Один только Лазарь Мордухович не принимал участия в шахматной игре и не интересовался ею. Он считал, что это недостойно рабочего человека. С утра после поверки Лазарь шел под конвоем в тюремную сапожную мастерскую шить и ремонтировать обувь. Ходил туда по своей воле, так как не было такого права, чтобы принуждать осужденного в крепость к той или иной работе. Перед вечерней поверкой его приводили в камеру. Лазарь, закончив рабочий день, старательно умывался, надевал свой лучший костюм, закусывал хлебом и колбасой. С полчаса ходил он по камере взад и вперед, затем ложился на свое место на нарах и пел песни. Голос у него был чрезвычайно тонкий, да и песни подбирал он жалостные, преимущественно острожные:
Говорила сыну мать:
"Не водись с ворами:
В Сибирь-каторгу сошлют,
Скуют кандалами".
С вдохновением настоящего певца заливался Лазарь, придавая своему голосу самую тонкую лиричность.
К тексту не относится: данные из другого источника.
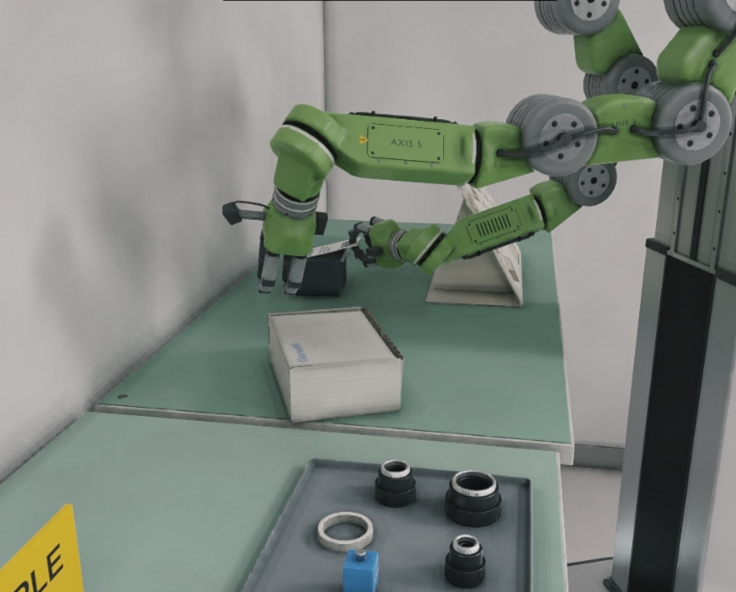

Пел он исключительно для самого себя и в пении находил высшее наслаждение. Как относились обитатели камеры к его песням, Лазаря мало интересовало. На деда Юзефовича, так же как на многих из коренных жителей камеры, пение Лазаря производило самое неприятное впечатление. Но зачем портить человеку настроение, если в песнях забывал он тюремную неволю?
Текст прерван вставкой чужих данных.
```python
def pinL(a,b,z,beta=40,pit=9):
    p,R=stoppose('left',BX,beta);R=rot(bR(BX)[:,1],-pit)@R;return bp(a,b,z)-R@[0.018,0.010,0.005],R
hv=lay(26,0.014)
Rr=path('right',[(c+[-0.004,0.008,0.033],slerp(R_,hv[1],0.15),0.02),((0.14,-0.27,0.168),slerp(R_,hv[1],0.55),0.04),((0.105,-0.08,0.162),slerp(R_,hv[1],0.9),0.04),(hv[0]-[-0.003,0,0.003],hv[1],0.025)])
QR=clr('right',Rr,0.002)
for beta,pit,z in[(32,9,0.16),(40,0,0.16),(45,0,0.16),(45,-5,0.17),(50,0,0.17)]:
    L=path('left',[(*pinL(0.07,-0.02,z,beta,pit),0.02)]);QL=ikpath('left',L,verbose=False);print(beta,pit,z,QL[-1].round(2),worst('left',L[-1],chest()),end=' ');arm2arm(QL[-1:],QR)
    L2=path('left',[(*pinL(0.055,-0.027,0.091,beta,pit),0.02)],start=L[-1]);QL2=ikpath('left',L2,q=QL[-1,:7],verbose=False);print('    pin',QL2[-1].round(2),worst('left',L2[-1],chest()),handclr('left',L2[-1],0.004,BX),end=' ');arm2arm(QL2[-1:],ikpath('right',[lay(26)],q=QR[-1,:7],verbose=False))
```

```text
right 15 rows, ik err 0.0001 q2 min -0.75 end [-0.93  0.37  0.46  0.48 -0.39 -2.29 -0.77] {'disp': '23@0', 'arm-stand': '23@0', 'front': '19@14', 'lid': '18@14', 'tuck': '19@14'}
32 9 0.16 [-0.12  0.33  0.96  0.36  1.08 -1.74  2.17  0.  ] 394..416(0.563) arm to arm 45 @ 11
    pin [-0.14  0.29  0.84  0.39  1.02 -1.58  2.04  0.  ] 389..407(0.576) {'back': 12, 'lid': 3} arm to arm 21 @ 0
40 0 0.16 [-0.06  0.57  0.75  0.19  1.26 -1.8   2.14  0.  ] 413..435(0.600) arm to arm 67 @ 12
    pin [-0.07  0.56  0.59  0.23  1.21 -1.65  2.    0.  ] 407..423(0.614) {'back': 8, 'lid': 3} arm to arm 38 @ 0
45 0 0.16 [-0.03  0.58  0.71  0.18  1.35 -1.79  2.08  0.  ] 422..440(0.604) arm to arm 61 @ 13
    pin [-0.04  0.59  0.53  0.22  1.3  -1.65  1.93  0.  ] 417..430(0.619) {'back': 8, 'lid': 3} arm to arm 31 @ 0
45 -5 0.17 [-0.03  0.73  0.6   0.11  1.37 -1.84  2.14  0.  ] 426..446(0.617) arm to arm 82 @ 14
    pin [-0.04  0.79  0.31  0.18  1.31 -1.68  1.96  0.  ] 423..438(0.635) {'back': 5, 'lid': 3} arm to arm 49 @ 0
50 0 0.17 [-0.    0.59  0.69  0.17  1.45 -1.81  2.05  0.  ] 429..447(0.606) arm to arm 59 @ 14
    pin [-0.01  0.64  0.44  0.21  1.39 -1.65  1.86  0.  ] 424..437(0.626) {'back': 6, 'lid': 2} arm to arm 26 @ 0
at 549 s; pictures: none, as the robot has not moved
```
- А, чтоб ты захлебнулся этой своей песней! - тихо ворчал дед Юзефович, но так, чтобы услыхал его один Владик.
Дед любил Владика и водил с ним компанию больше, чем с кем-либо другим. Когда порой Владику нездоровилось, дед накрывал его на ночь своей свиткой. На следующий день Владик вставал здоровым.
- Ну, дед, в вашей свитке скрыта лечебная сила, - говорил Владик, отдавая Юзефовичу одежду. - Пропотел - и как рукой сняло!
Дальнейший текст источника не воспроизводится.